The lack of dramatic tension is furthered by Stuart Adkins’ utilitarian translation, which uses terms like “every which way,” “wholesale and retail,” “cash box” and “Daddykins.” There is little rhyme, no poetry; the significant change of style that differentiates Part One and Part Two in the original is missing. It clangs on the ear the way the New American version of the Bible does to those who prefer the King James.

Though cutting a 22-hour play to 3 1/2 hours can never end in a satisfactory product, the greatest loss seems to be Goethe’s grand design in the mystical mirroring of Part One and Part Two--here the second part simply becomes a string of unrelated incidents with no deep mystical or artistic tie to the first part.

At the end, a big green paper monster spitting Halloween devils and stage smoke from its maw is pushed on stage to collect Faust’s soul, but spectacle and bathos do not make up for the loss of poetry.

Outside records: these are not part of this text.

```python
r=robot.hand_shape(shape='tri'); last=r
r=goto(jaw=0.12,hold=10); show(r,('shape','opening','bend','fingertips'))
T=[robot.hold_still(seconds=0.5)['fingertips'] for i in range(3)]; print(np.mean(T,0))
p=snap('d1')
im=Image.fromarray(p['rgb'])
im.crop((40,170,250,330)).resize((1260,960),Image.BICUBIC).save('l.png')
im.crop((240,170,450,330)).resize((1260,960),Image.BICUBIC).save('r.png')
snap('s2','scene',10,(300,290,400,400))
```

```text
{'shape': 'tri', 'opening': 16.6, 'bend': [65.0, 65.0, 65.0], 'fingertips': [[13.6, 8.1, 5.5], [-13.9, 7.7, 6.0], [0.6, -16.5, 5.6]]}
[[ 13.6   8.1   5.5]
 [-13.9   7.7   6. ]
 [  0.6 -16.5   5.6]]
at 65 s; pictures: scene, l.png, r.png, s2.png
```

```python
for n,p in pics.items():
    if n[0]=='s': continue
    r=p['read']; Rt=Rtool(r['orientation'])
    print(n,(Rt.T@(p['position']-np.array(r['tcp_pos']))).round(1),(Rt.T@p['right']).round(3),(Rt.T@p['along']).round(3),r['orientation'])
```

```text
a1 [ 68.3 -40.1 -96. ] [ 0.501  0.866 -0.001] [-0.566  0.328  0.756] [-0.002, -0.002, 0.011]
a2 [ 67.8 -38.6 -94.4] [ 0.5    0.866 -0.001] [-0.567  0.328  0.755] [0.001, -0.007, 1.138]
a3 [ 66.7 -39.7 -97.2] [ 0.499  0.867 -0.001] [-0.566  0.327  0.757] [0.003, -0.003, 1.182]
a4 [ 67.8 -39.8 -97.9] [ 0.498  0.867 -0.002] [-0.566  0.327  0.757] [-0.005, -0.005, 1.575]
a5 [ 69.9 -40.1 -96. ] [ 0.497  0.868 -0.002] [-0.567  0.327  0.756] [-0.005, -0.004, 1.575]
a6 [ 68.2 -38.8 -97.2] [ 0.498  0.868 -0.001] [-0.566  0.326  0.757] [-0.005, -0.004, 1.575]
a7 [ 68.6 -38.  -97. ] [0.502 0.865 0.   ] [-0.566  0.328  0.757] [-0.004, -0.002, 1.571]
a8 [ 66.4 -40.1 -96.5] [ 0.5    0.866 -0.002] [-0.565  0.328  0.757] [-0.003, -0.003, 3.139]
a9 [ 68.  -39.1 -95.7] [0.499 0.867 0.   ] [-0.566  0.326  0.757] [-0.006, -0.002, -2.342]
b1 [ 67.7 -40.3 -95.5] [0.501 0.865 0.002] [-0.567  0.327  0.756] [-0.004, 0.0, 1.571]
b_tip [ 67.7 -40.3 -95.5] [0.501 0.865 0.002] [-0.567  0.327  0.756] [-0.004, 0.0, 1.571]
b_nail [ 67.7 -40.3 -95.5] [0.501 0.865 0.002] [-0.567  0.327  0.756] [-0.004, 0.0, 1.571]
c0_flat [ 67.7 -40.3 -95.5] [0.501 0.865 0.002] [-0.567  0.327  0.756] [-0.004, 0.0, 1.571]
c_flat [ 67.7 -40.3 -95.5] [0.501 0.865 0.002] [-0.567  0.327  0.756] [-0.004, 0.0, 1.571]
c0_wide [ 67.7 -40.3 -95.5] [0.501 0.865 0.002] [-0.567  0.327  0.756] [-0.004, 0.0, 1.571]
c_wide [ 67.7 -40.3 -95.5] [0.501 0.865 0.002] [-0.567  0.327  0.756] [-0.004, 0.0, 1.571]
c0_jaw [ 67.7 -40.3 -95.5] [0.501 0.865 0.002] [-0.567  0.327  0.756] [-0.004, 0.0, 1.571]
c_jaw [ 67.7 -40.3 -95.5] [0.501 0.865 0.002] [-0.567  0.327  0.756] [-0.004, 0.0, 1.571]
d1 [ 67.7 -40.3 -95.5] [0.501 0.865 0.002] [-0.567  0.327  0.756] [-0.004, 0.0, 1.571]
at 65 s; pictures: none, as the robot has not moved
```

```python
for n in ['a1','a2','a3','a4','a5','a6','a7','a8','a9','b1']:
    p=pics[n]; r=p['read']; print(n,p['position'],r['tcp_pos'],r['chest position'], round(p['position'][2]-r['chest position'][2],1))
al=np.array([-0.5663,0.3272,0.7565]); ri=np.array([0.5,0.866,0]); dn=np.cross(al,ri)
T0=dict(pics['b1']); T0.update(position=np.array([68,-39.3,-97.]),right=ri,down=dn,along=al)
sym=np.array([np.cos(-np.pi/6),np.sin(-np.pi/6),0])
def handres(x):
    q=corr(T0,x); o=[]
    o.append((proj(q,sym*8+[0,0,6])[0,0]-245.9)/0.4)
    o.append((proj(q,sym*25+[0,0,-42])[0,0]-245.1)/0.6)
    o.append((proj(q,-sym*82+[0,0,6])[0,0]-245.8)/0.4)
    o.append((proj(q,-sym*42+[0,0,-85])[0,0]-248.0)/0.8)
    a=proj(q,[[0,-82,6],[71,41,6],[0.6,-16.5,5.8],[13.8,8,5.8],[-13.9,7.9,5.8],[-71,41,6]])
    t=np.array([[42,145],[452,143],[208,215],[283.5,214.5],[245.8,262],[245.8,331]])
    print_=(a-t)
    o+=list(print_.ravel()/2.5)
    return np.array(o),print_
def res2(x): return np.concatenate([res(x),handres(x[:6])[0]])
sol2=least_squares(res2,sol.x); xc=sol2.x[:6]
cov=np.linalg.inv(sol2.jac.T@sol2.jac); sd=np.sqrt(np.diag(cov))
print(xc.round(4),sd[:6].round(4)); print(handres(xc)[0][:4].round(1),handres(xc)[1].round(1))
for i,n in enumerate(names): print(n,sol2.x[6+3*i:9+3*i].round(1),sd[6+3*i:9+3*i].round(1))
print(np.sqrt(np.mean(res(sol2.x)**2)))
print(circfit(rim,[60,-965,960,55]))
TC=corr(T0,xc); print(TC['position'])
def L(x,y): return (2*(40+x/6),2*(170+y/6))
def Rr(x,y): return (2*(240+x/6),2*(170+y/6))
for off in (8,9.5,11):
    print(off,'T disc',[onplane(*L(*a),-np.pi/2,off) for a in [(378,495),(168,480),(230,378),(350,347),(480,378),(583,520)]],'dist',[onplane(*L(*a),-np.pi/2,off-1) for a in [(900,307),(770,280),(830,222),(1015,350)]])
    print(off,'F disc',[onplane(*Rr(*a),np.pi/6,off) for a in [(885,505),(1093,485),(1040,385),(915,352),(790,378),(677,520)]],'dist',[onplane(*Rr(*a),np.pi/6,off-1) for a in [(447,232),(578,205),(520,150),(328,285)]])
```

That’s it in a nutshell. Rob “Faust” of its mystery and its poetry and you also rob it of its soul.

WHERE AND WHEN

‘Faust” plays at 8 p.m. Friday and Saturday, and at 2 and 8 p.m. Sunday, at the Main Stage Theatre, UC Santa Barbara, followed by a two-month tour to Northern and Southern California cities. Translation by Stuart Adkins. Stage adaptation and direction by Peter Lackner. Presented by TAG, Theatre Artists Group. Tickets $8 general, $7 students. For further information call 893-3241.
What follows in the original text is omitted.